Growing up on a farm really engrained in me a work ethic I've taken to my adult professional and personal life. I guess that is the reason I work full time, have a family, AND have a rugged little farm. Thanks to my parents and grandparents, I’m not afraid of long days. I get to do a job I love AND come home to raise my boys on this little homestead. Each season - each year - I do things a little differently or learn a new skill. I have budgeted some years to invest in mobile electric fencing, other years to put in a raspberry patch, and others to fertilize (with 688 lbs of bone meal, lime, greensand, and other organics to be exact) and revitalize our apple orchard.

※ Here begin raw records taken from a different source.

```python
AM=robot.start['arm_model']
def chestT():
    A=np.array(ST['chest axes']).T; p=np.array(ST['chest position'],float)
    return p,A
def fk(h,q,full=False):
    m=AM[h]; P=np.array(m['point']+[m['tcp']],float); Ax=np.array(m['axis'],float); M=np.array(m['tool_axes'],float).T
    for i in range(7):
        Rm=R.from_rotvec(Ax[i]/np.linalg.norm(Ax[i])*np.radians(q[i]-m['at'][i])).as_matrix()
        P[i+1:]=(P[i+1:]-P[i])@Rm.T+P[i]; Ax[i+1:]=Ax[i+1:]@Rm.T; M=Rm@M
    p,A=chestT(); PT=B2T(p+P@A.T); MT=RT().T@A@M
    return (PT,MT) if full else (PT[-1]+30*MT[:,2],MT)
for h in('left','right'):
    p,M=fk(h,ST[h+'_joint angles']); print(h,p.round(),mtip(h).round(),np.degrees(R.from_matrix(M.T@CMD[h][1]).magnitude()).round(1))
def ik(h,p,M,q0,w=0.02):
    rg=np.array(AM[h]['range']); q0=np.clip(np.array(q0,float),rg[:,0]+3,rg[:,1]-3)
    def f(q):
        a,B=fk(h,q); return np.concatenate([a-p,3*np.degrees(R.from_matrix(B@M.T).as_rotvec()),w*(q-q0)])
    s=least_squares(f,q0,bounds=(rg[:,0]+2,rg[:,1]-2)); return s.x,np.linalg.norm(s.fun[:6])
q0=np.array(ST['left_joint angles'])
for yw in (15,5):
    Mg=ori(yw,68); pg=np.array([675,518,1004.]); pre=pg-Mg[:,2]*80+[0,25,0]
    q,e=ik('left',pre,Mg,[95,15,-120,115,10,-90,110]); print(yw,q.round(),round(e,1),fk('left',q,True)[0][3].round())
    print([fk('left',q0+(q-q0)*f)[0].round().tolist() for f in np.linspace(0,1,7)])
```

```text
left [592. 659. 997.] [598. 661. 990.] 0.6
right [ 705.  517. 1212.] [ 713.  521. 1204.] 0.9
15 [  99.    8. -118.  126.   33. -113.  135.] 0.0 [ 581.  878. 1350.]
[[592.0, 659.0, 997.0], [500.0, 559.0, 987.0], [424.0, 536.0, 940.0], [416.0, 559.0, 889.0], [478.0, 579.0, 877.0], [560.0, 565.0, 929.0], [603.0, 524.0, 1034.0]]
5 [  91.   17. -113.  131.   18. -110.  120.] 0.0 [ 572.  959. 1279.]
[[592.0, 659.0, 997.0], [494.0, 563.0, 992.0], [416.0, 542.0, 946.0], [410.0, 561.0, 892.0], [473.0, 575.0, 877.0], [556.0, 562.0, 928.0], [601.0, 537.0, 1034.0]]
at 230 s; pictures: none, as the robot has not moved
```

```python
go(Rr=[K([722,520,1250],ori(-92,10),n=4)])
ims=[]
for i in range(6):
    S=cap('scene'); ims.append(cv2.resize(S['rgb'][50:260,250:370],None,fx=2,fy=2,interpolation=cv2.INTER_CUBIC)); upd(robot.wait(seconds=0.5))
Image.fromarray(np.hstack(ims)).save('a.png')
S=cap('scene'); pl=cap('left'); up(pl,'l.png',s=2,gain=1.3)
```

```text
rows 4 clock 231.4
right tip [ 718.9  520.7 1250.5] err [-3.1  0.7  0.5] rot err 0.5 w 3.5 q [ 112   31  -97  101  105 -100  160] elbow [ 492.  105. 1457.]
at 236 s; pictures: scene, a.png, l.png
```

My reward is to have food produced from my land and to show my sons the wonders and trials of farming life. This really hit home for me during kidding time in June 2019. I was six months pregnant with my second son, supporting Rosalyn while she delivered three kids. My oldest son (2 1/2 at the time), who was in the barn with me, said, "Your a really good farmer, Mama. Your a really good doctor, too." There are pictures of us below - my son is being silly and covering his face :). 

Some photos from my childhood farming days

As we continue our farming ventures, and move through life, it becomes more and more evident to me that what we are doing here is ever-more important. Our boys are growing - they eat well, they get lots of fresh air, and sleep like logs at night. 

Some of the photos you see here...

... include the things we are doing day-to-day on the farm. In the fall of 2023, we butchered, processed, and preserved over 75% of our meat. I looked into smoking our own meat and before I knew it, Todd was building a smokehouse! We started several days at 5 am building a fire in our kettle grill in the smokehouse and I worked from home so I could rotate our meat in the smokehouse throughout the day. We used resources such as the Bearded Butchers at Whitefeather Meats and Brandon Sheard of Farmstead Meatsmith to learn about wet and dry curing, as well as smoking. We had great success and enjoyed these meats in the months after the fall 2023 butchering season.